In the sleepless, in the limbo, in the strange energy of this year, in the rearranging of plans, in gathering myself to go back to a world full of judgement and commodity, as it crosses my mind to just forget about that, I unearth a new prized possession. My time away from the music business has been a wonderful chapter, unexpectedly precious to me. Like a buried treasure I didn’t know I had in my pocket. When I first looked at that 20 month old bald head and said this is the last tour, I felt like I had failed everybody. I thought my musical path and my creative life would be lost to me. Whatever is ahead, I love my deeply rooted, deeply quiet, deeply normal life in my community. These past five years offstage have been my finest act.
Another record won’t change the world. It probably won’t even change my world. For decades, I told myself this next corner up ahead is gonna make everything make sense! We’ll give raises and have more studio days and a guitar tech! Obama was president and the world didn’t seem quite so on fire, even though it probably was. The time when I would take up any challenge to keep a band together is gone. What I will never give up on, though, is how music can open my heart in ways that never stop surprising me.

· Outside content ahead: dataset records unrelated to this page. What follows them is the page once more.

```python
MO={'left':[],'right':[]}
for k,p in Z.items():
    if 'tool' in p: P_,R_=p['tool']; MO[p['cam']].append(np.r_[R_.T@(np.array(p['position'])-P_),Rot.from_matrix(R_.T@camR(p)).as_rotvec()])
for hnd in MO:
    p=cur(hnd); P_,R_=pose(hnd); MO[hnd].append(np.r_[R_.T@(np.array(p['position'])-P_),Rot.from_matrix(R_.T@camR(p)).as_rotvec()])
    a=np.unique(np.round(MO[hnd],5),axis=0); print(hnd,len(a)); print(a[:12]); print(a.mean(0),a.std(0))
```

Jean and I eat hamburgers at our favorite old-fashioned joint, stop into my favorite wine shop. Nina Simone is on the radio. Her song moves through me in a way that I have not experienced music in a long time. As if it has nothing to do with me. As if music is not a part of me, not something I participate in. I just listen. There is no thinking about who is playing or how the voice moves through the throat to make a sound so rich. No search for how the lyrics work.

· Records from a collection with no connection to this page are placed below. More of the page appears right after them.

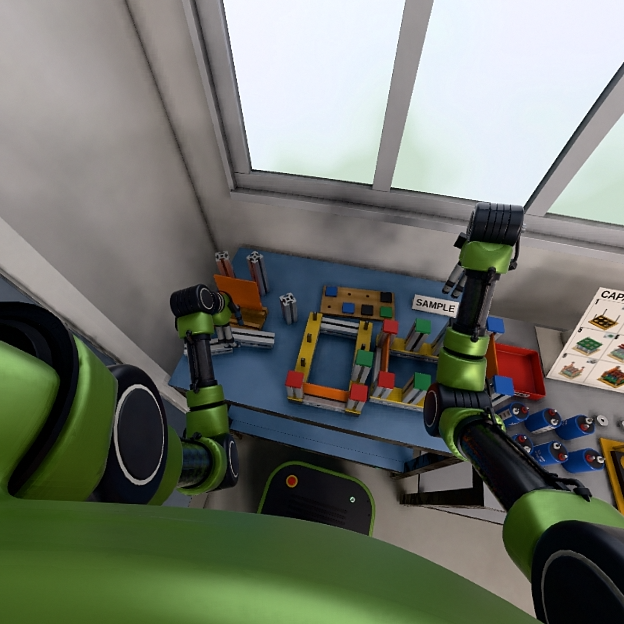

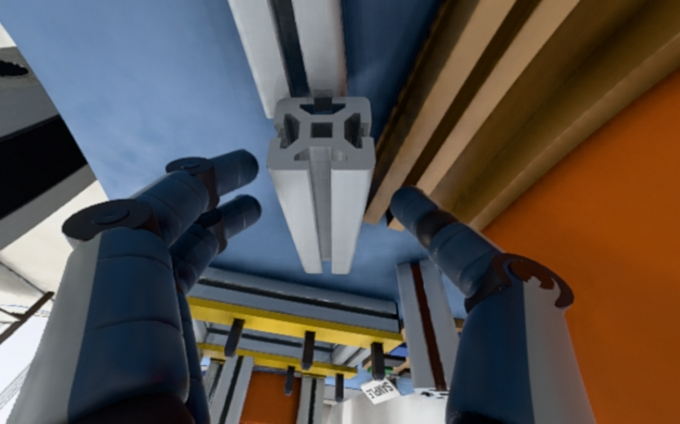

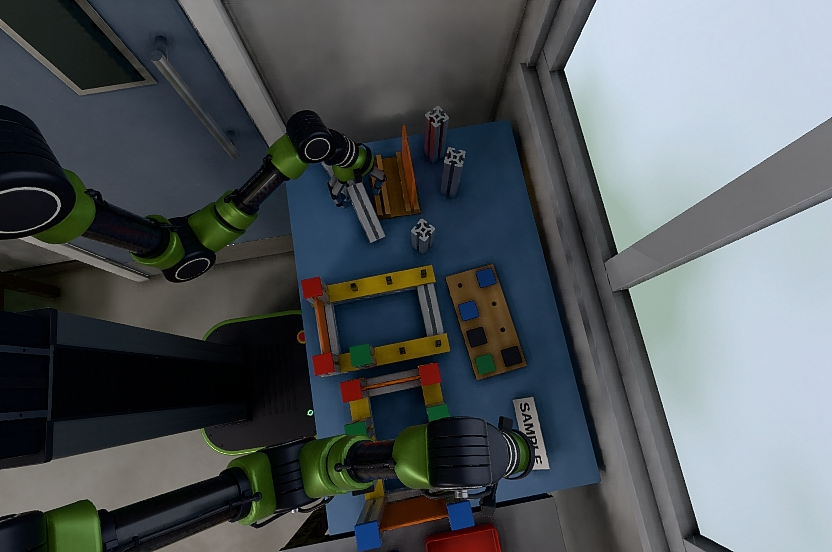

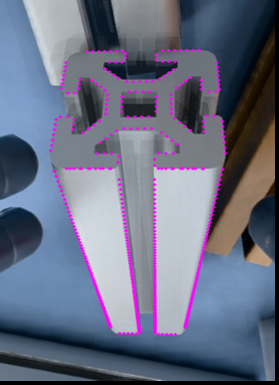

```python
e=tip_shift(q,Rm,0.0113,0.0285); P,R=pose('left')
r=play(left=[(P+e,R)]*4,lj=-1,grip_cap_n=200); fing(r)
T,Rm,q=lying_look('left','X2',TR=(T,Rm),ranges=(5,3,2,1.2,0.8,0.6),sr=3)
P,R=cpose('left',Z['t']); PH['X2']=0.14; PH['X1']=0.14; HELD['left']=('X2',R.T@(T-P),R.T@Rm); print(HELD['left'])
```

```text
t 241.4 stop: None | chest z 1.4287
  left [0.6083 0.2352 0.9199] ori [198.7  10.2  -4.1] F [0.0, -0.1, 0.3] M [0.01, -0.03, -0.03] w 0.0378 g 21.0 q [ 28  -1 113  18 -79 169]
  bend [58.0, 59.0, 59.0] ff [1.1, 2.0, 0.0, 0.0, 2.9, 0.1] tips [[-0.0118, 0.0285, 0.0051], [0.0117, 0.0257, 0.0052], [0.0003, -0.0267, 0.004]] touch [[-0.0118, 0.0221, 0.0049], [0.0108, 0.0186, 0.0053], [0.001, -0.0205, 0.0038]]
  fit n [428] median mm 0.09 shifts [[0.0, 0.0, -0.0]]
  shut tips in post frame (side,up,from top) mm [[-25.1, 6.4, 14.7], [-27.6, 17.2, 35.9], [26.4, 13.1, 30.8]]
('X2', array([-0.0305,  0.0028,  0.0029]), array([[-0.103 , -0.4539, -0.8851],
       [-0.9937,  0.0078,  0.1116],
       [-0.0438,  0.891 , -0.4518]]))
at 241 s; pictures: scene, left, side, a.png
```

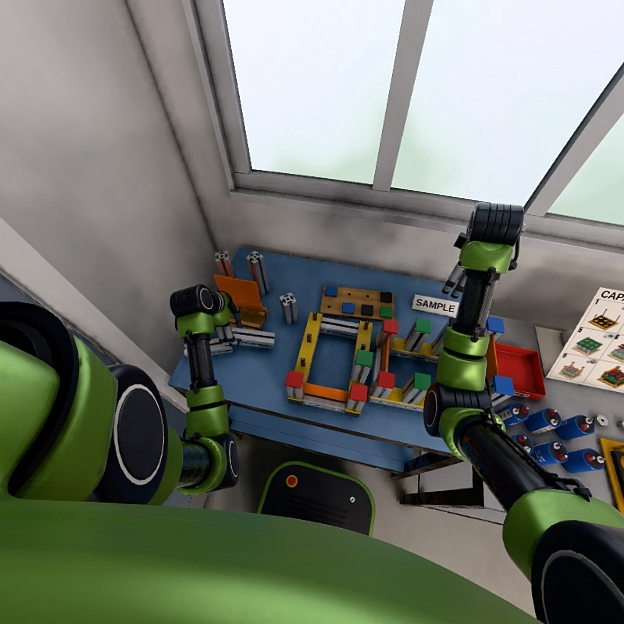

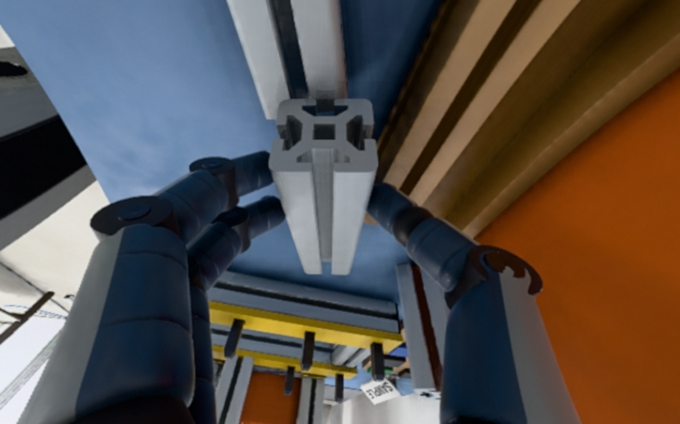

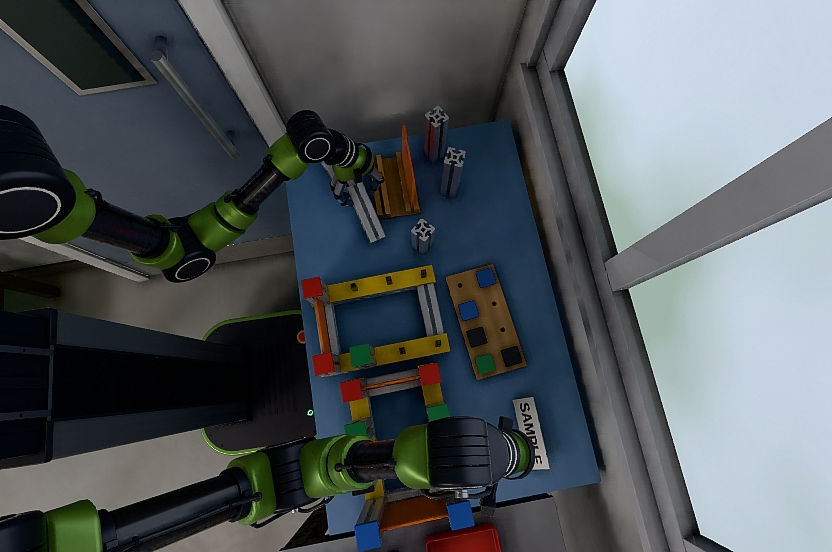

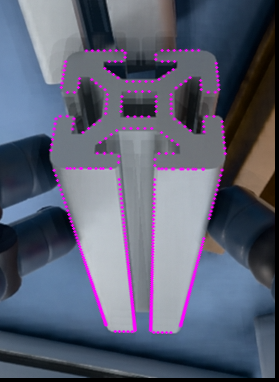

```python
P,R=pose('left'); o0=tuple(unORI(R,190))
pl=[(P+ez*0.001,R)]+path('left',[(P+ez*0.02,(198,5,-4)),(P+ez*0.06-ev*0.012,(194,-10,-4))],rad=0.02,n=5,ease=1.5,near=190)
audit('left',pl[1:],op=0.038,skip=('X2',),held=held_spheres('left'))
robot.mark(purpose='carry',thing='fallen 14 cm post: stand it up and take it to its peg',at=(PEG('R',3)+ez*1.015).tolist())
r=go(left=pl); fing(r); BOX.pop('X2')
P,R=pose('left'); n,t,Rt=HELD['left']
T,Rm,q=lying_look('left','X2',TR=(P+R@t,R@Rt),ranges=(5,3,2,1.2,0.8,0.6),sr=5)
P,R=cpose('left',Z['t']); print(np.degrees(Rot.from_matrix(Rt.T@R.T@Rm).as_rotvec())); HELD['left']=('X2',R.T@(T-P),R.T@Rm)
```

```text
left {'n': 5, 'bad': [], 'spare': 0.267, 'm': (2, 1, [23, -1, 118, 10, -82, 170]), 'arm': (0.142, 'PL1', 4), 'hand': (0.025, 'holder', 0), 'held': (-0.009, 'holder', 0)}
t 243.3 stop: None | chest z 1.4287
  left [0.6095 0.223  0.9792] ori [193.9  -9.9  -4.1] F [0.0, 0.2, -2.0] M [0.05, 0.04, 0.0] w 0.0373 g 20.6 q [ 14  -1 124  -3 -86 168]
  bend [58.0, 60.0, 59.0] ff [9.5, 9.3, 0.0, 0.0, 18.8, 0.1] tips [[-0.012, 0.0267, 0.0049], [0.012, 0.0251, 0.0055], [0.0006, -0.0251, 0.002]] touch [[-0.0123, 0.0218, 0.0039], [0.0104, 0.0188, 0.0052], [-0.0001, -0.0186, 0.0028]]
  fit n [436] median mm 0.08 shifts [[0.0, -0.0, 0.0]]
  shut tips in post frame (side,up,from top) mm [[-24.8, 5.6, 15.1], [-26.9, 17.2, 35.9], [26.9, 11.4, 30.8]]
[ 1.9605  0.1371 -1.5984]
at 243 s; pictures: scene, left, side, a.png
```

Jean interrupts this daydream. “Mom, did they have hamburgers when you were a little girl?”
“Yes, of course they did. How old do you think I am?”
“So when were hamburgers invented?”
“You’ll have to ask your grandfather that,” I tell her, shaking my head.
Limbo is gone. In the bright little wine shop, I am right where I am supposed to be. Being the audience is amazing. Being the audience for somebody like Nina Simone, for someone like Jean, for my little street, our beloved friends who wave to us from close and far. What amazing good fortune — to be in the audience for this big, bright, messy miracle of a crazy world. I wouldn’t trade it for anything. You couldn’t pry it from my hands.
Maybe I’ll be singing again soon. But until then, I’m taking it all in from the seats down front.
Tift, first Jean, the little joy machine, is incredible!
You are so talented at many things and work so hard on causes and things you believe in.
We love hearing your music.
We know new music will come if it’s the right thing for you!
I’m trying to learn guitar slowly with my 94-year-old (he’s a longtime musician).
He gave me a Martin D 18.
I try to learn, it’s a struggle. lol
I remember people talking to you after a KC, MO about textiles. I was amazed.
Then you were kind enough to give your then-current CD and signed it!
I hope we can all try and worry less. Events are going to freak us out I get it. And you have to be a parent (and Jean reflects how you are succeeding 👍🏼).
Thank You for everything! 🌹
Life is full of these ups and downs - thank you Tift for writing about yours, and being open to sharing your thoughts, and letting us peek inside your window for a sweet moment. As the saying goes… Nature does not hurry, yet everything is accomplished. Sending you love and best wishes - good luck with all your projects, from building the new album, to re-building that old motel.